もしドライドック木組遺構をそのままの状態で保存したら空気に触れて劣化する為、土に埋めるしかなかったのです。
いわば、苦肉の策。
ドライドック木組遺構が再び土に埋められるまでを時系列で表すとこうなります↓
↓
2015年 世界文化遺産に登録される
↓
2019年 劣化を防ぐ為、再び埋められる
このようにして世にも奇妙な「見えない世界遺産」が誕生したのです。
見えないが故、せっかく現地に行ったのに何もなかったと「がっかり」する人がいるようです。
三重津海軍所跡の場所・料金
三重津海軍所跡は地図の赤丸部分↑
ご覧の通り、地区は
- 修覆場
- 稽古
- 船屋
に分かれています。
最も貴重なドライドック木組遺構は修覆場地区です。
料金は外にあるので無料ですが、隣接する佐野常民と三重津海軍所跡の歴史館(入館料500円)へ行くことを強くお勧めします。

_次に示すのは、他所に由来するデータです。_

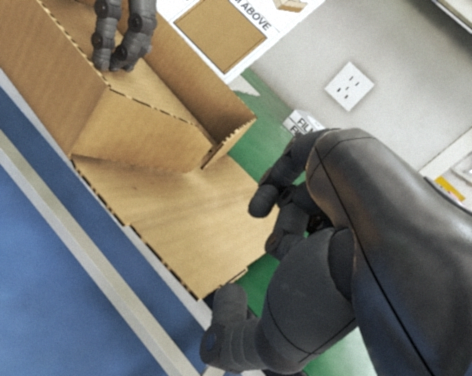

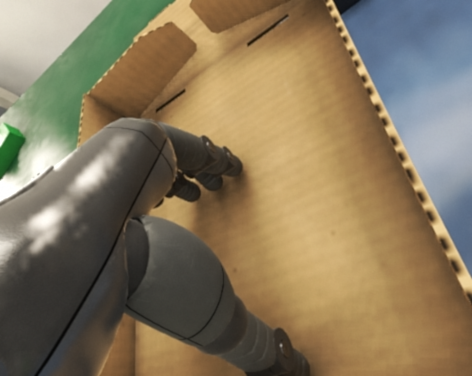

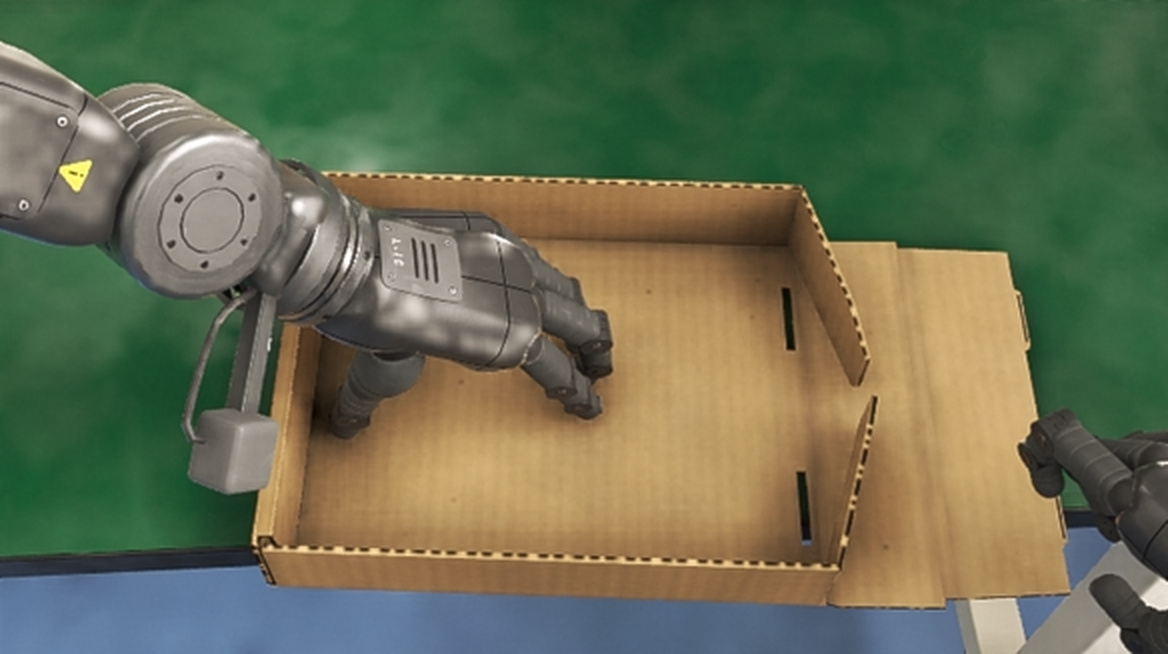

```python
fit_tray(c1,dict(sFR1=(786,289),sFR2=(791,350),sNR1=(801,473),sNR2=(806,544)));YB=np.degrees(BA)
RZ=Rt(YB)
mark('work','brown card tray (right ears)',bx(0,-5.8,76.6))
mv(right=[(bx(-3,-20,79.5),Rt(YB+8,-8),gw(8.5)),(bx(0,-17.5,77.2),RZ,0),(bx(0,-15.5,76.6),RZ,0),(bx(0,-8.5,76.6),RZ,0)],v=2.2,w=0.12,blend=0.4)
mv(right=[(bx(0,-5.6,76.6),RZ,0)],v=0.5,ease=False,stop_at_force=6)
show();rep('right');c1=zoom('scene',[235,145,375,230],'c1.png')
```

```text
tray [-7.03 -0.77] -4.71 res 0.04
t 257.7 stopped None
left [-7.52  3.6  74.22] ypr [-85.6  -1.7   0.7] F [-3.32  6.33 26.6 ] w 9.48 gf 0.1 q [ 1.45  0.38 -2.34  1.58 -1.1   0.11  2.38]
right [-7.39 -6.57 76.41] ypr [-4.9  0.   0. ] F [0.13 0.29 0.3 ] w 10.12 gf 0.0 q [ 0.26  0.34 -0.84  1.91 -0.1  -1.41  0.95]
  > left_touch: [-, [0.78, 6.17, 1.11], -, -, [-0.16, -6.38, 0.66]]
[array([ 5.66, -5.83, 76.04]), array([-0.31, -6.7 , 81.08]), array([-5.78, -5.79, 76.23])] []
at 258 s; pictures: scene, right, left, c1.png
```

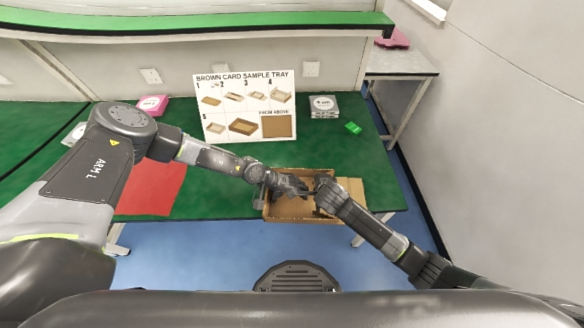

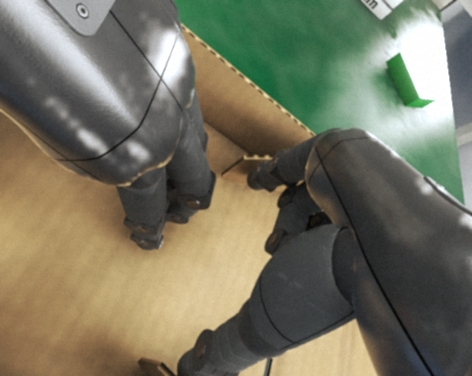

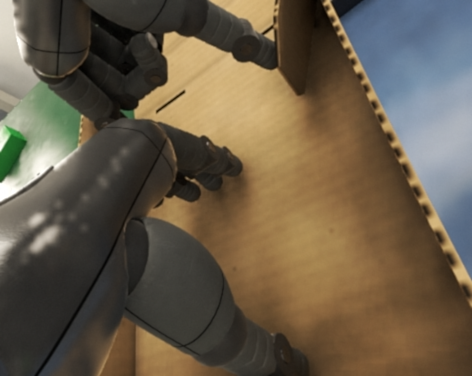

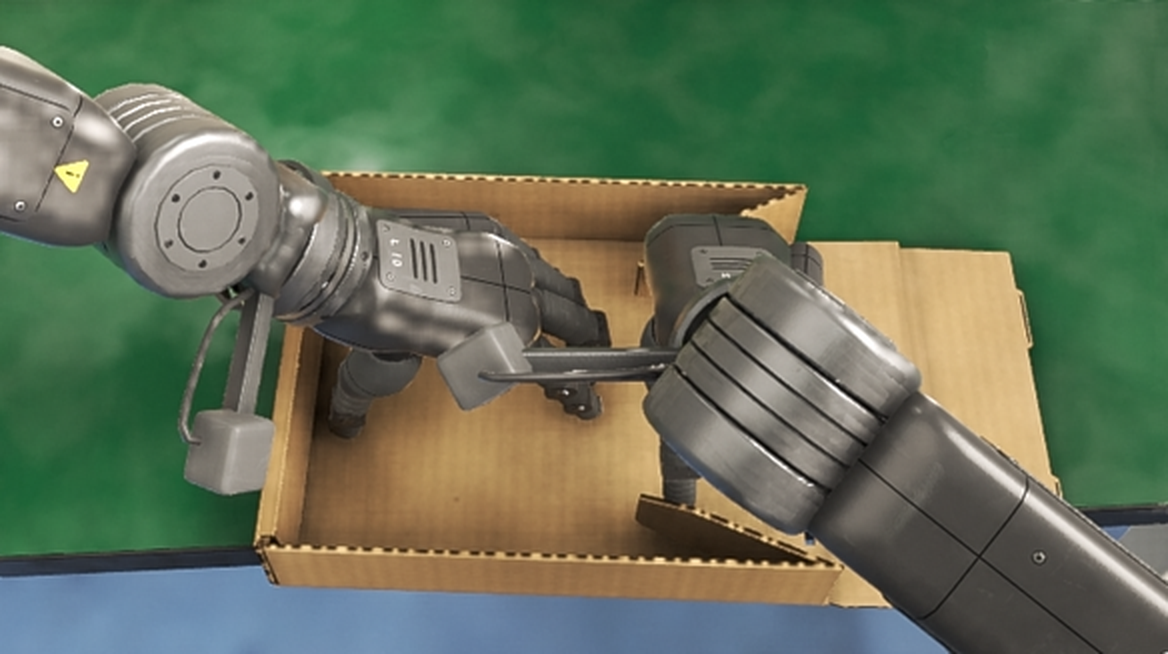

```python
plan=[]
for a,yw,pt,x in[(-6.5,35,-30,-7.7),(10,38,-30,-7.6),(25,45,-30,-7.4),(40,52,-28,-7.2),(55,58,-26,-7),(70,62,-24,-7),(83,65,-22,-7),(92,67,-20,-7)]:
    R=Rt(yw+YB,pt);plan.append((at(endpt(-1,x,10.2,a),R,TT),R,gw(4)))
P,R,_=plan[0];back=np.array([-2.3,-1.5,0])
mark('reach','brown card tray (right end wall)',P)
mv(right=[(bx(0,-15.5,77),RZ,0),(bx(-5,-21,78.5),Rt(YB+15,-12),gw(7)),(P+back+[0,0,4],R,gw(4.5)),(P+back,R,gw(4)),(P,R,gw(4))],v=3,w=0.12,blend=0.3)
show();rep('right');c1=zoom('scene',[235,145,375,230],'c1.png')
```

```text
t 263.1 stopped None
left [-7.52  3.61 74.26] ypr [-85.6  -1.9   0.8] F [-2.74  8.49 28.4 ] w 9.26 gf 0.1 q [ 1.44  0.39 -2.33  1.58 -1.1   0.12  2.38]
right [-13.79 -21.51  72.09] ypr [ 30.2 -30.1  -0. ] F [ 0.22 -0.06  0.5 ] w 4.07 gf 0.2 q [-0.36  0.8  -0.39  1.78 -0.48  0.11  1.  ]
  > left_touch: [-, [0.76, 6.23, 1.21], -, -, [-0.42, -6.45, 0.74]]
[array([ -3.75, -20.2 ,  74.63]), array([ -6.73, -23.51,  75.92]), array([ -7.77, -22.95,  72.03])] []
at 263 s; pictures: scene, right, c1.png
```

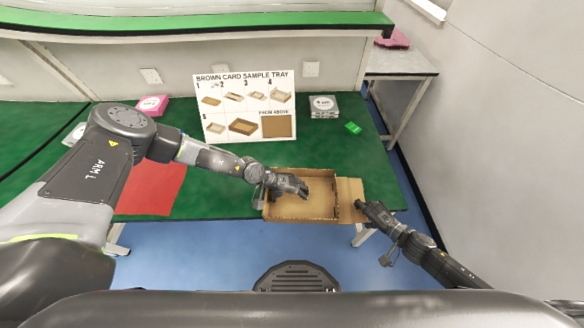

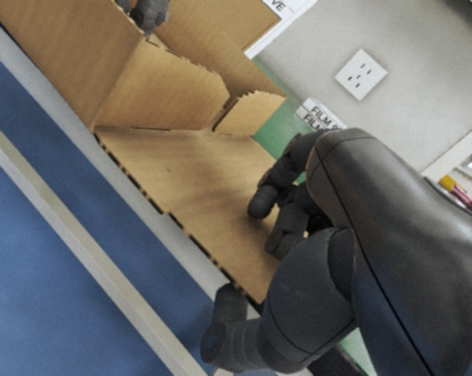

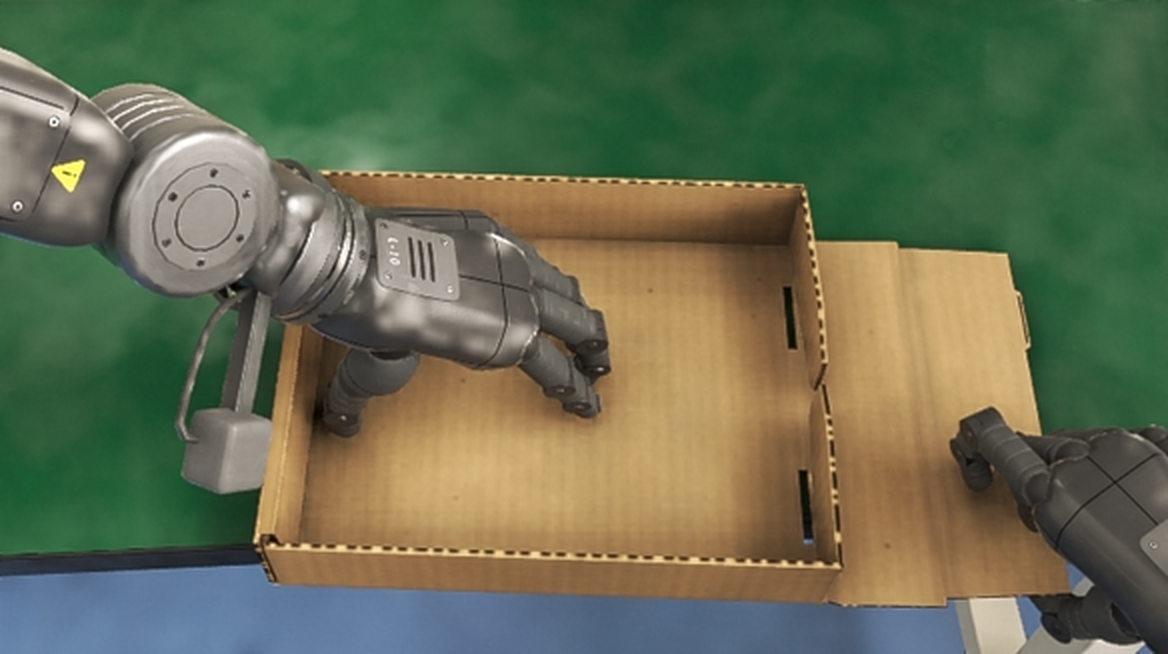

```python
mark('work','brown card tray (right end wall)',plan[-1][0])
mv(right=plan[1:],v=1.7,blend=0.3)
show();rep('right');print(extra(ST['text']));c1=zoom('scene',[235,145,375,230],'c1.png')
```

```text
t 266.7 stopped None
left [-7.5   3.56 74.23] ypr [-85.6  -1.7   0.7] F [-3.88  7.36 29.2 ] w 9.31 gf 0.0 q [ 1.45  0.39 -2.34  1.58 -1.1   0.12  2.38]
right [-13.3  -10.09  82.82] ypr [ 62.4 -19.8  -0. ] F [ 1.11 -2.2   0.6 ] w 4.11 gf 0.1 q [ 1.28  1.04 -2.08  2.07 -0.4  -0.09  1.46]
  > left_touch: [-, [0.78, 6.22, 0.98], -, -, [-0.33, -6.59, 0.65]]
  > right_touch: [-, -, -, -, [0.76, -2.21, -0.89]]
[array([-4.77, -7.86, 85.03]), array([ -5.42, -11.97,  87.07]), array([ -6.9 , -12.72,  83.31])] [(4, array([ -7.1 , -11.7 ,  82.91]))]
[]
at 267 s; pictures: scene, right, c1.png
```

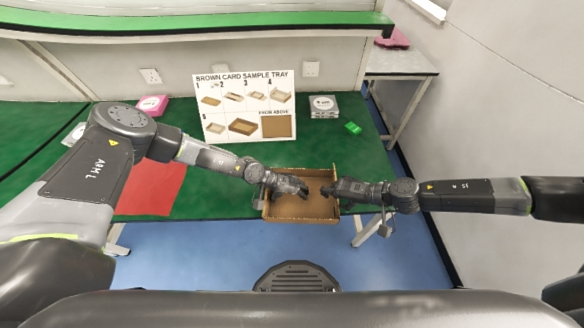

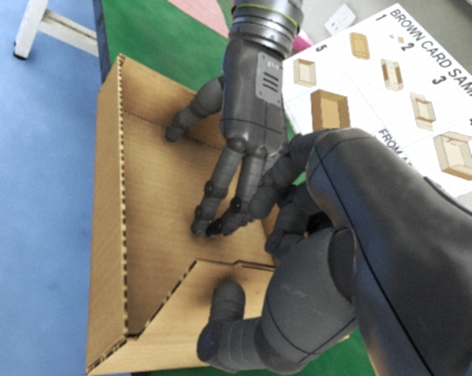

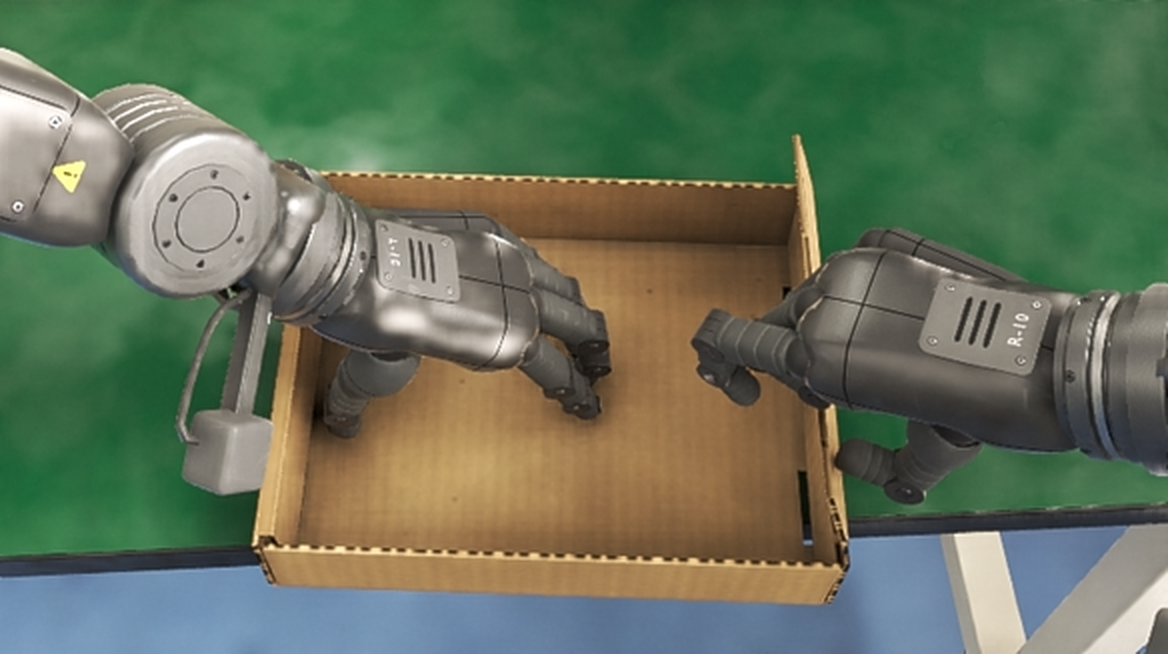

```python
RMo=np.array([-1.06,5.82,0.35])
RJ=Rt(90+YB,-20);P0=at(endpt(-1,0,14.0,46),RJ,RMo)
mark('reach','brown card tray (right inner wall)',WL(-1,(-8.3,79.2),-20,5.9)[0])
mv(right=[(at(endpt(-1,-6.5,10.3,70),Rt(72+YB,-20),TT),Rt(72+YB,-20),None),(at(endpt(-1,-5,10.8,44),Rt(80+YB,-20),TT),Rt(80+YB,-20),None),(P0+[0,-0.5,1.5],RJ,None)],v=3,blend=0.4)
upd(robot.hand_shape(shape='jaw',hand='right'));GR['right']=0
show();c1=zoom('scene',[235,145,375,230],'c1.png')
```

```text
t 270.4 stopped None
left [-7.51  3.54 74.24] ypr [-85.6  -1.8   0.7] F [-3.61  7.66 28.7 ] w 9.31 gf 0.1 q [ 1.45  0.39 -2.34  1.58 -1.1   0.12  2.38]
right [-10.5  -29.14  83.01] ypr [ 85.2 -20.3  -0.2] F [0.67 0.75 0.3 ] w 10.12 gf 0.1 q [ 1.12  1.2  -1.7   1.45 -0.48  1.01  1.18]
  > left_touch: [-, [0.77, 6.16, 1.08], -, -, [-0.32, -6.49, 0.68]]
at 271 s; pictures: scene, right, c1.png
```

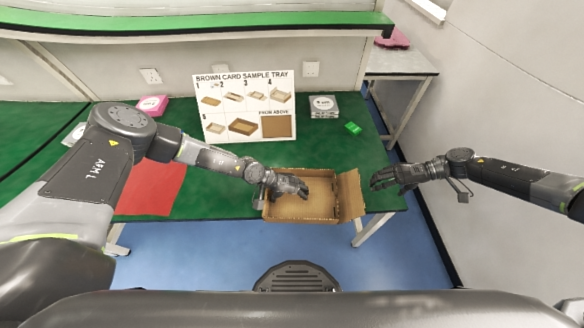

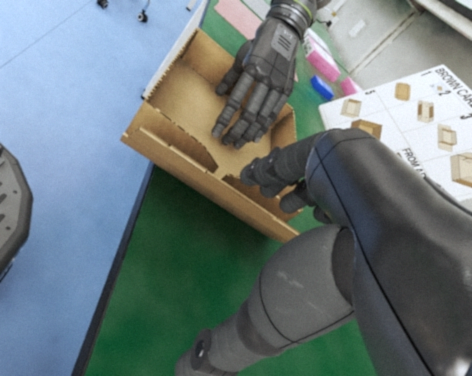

佐野常民と三重津海軍所跡の歴史館へ行った後に三重津海軍所跡へ行くと、見える景色が全く違うはずです。
佐野常民と三重津海軍所跡の歴史館
2021年にリニューアルオープンし、3F部分は船の形になっています。
これを見て土の下に埋まっているものをイメージしておくと、現地に行って感じ取るものが全く違うと思います。
まとめ
重要な点をまとめると、下記の通りになります↓
- 三重津海軍所跡は2015年に世界遺産に登録された
- 劣化を防ぐため、2019年に再び土の中に埋められた
- 佐野常民と三重津海軍所跡の歴史館にドライドック木組遺構のレプリカがある
何も知らない状態(ドライドック木組遺構が土に埋められていることを知らない状態)で三重津海軍所跡へ行ったら、いくら世界遺産だと言っても多くの人ががっかりするはず。
しかし、佐野常民と三重津海軍所跡の歴史館でしっかりとその変遷を理解した上で現地へ行くと感慨深いものがあると思います。
歴史をより深く理解するためにも、佐野常民と三重津海軍所跡の歴史館へは行っておいた方が良いでしょう。
「佐野常民と三重津海軍所跡の歴史館」→「三重津海軍所跡」のルートがお勧めです。
有明沿岸道路「諸富IC」の近くにある
三重津海軍所跡は、有明沿岸道路「諸富IC」の近くにあります。